Polemik ini mencuat tak lama setelah Woozi SEVENTEEN resmi memulai dinas militer, memicu beragam reaksi dari penggemar hingga warganet.
Kontroversi bermula ketika seorang atasan di unit militer tempat Woozi SEVENTEEN bertugas disebut meminta bantuan sang idol untuk mencarikan penyanyi yang akan tampil dalam sebuah acara pernikahan pribadi.
Permintaan tersebut kemudian menimbulkan kritik, lantaran dianggap tidak pantas dan berpotensi memberikan tekanan kepada seorang trainee.
Meski belum ada bukti pelanggaran hukum, isu ini cepat menyebar di media sosial.
Sejumlah penggemar menilai, permintaan dari atasan, apa pun bentuknya, bisa saja terasa sebagai beban psikologis bagi seorang prajurit baru, terlebih bagi figur publik seperti Woozi.
Kekhawatiran tersebut mendorong desakan agar pihak militer memberikan penjelasan terbuka demi mencegah kesalahpahaman yang lebih luas.
Pernyataan Resmi dari Pusat Pelatihan Angkatan Darat Soal Woozi SEVENTEEN
Menanggapi polemik tersebut, Army Training Center akhirnya angkat bicara.
Seorang pejabat militer menyampaikan kepada media Korea Chosun bahwa hasil pemeriksaan internal tidak menemukan adanya pelanggaran hukum maupun peraturan militer dalam kasus ini.
Menurut penjelasan resmi, permintaan tersebut tidak bersifat paksaan dan tidak disampaikan sebagai perintah formal.
“Berdasarkan hasil penyelidikan kami, tidak ditemukan unsur pemaksaan.

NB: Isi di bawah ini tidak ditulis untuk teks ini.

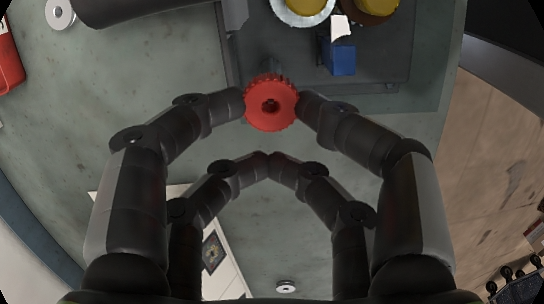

Woozi menerima permintaan dari individu yang disebut sebagai ‘A’ secara sukarela dan atas dasar niat baik,” ujar pejabat Army Training Center, Kamis (25/12/2025).

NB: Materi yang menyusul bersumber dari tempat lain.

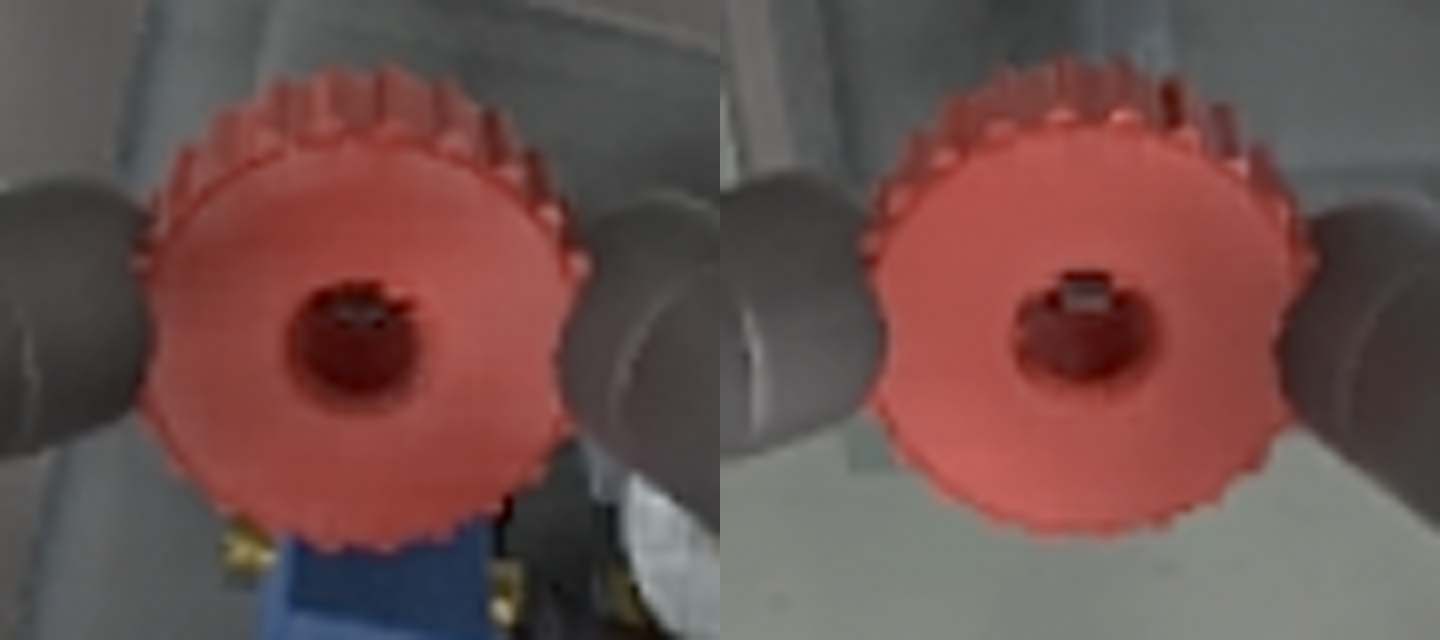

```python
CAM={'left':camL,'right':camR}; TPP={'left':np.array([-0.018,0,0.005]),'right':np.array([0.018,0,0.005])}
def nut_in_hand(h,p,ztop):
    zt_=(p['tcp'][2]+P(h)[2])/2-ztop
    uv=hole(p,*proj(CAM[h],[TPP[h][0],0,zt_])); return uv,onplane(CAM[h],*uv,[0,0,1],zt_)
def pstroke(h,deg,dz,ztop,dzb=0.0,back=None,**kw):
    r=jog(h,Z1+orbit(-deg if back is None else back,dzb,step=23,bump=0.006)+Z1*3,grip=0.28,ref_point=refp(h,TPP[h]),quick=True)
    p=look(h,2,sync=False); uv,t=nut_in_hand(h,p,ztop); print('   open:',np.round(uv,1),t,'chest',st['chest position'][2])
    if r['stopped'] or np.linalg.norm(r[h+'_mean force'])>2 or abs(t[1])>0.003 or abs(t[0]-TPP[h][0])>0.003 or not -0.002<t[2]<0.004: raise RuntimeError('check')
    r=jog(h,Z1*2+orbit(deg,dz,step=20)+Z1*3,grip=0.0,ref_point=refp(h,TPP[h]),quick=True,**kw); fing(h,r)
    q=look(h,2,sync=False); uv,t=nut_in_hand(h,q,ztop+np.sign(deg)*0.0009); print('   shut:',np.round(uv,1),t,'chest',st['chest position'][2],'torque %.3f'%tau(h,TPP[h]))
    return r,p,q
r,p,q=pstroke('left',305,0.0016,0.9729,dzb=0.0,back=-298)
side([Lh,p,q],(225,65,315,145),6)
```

Pihak militer juga menjelaskan bahwa permintaan tersebut terjadi menjelang akhir masa pelatihan dasar enam minggu.
Pada fase ini, hubungan antaranggota unit dinilai sudah lebih akrab dibandingkan awal masa pelatihan.
Dalam konteks tersebut, permintaan yang diajukan tidak dimaksudkan sebagai instruksi resmi dari atasan, melainkan sebagai permintaan personal yang didasari hubungan yang telah terbangun di dalam unit.
Hingga saat ini, Army Training Center memastikan tidak ada rencana pemberian sanksi, baik kepada Woozi maupun atasan yang terlibat.
Pihak militer menegaskan bahwa kasus ini belum memenuhi kriteria pelanggaran yang memerlukan tindakan disipliner.
Meski demikian, mereka tetap berencana melakukan survei internal terhadap anggota unit guna mengevaluasi dan memperbaiki budaya di lingkungan barak militer.
“Dari sudut pandang seorang trainee, permintaan atasan memang bisa saja terasa sebagai tekanan. Karena itu, kami akan terus memantau dan mengambil langkah lanjutan jika di kemudian hari ditemukan perlakuan yang tidak adil,” tambah pejabat tersebut.
Dengan adanya klarifikasi resmi ini, pihak militer berharap polemik terkait kontroversi Woozi SEVENTEEN saat wajib militer dapat dilihat secara lebih proporsional.
Meski demikian, kasus ini kembali membuka diskusi publik soal batas profesionalitas dan relasi kuasa di lingkungan militer, terutama ketika melibatkan figur publik.